Webinar #47 on December 11, 2018

Philipe Ambrozio Dias from the Marquette University’s Electrical and Computer Engineering Department in Milwaukee, USA presented a webinar on Tuesday, December 11, 2018, 12:30pm.

A video of the webinar is available at this link [115 MB] as well as on YouTube.

Talk details

Title: Towards automated bloom intensity estimation: (un)supervised learning, datasets and annotation tool for fruit flower segmentation.

An apple tree in an orchard is labeled using CNNs.

Labeling of apple flowers (outlined in blue) using CNNs, work of Philipe Dias and co-authors. Image courtesy Philipe Dias.

Abstract: Bloom intensity estimation provides early fruit yield estimation and is crucial to guide processes such as pruning and thinning, which directly impact fruit load and quality. Yet, human visual inspection is still the dominant approach for bloom intensity estimation in orchards, a technique time-consuming and prone to errors. In this presentation, we will be highlighting our recent progresses towards automated and more accurate methods for estimating bloom intensity. By means of finetuning, we have been exploiting convolutional neural networks (CNNs) for multi-species fruit flower detection. As modern CNNs tend to output rather coarse masks for segmentation tasks, we have also developed an unsupervised module for segmentation refinement. Since there is a lack of datasets for fruit flower detection, we annotated images of multiple species of fruit flowers and made them publicly available. To obtain such pixel-accurate annotation masks in a timely manner, we have been developing an open-source annotation tool that will also benefit the community.

Supplementary/Reading materials

Dias, P.A., Tabb, A. Medeiros, H. “Multispecies Fruit Flower Detection Using a Refined Semantic Segmentation Network” IEEE Robotics and Automation Letters, vol. 3, no. 4, 2018.

Publisher link, Open access: COVISS

Companion dataset:

Dias,P.A., Tabb, A., Medeiros, H. (2018). Data from: Multi-species fruit flower detection using a refined semantic segmentation network. Ag Data Commons. http://dx.doi.org/10.15482/USDA.ADC/1423466

Dias, P.A., Tabb, A., Medeiros H.“Apple flower detection using deep convolutional networks,” Computers in Industry, vol. 99, 2018.
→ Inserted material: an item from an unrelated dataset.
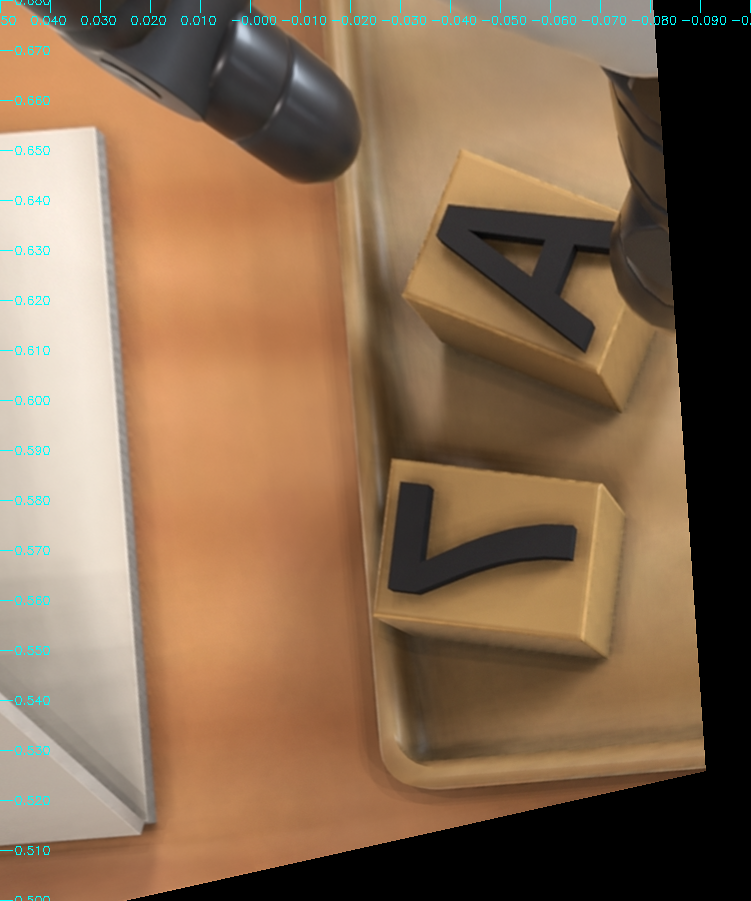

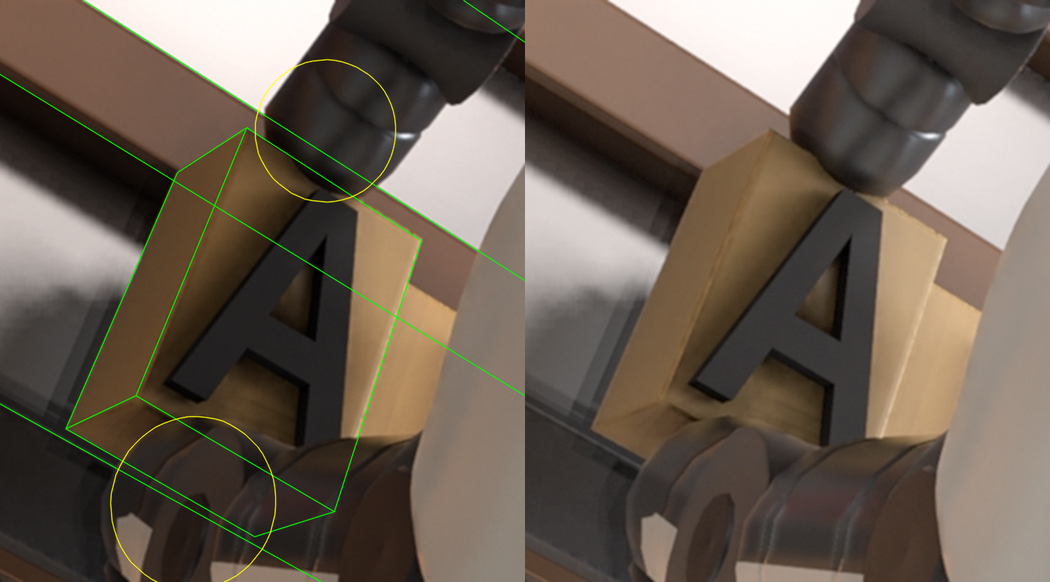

Publisher link, Open access: arXiv

Peach tree bloom are outlined in blue by an algorithm using CNNs.

Labeling of peach flowers (outlined in blue) using CNNs, work of Philipe Dias and co-authors. Image courtesy Philipe Dias.

 

Dias, P. A.; Medeiros, H. “Semantic Segmentation Refinement by Monte Carlo Region Growing of High Confidence Detections” Asian Conference on Computer VIsion (ACCV), 2018. [to appear]

Open access:COVISS

 

Dias, P. A.; Shen, Z.; Tabb, A.; Medeiros, H. “FreeLabel: A Publicly Available Annotation Tool based on Freehand Traces”  Winter Conference on Applications of Computer Vision (WACV), 2019.

Open access: COVISS

Software: COVISS

Biographical information
Philipe Ambrozio Dias, Webinar speaker on December 11, 2018.

Philipe Ambrozio Dias, webinar speaker on December 11, 2018.

Philipe Ambrozio Dias is a PhD student in Electrical and Computer Engineering at Marquette University. At the COVISS Laboratory, he works with Dr. Henry Medeiros on the development of novel machine learning algorithms for image and video understanding tasks. Philipe has been exploring topics such as convolutional neural networks, unsupervised clustering for segmentation refinement, and transfer learning for applications in agricultural and health-care scenarios.

 

Philipe received his Bachelor’s degree in Electrical Engineering and M.S. in Electrical and Computer Engineering from the Federal University of Technology, Brazil. He also holds a M.S. degree in Information Technology from the Hochschule Mannheim in Germany.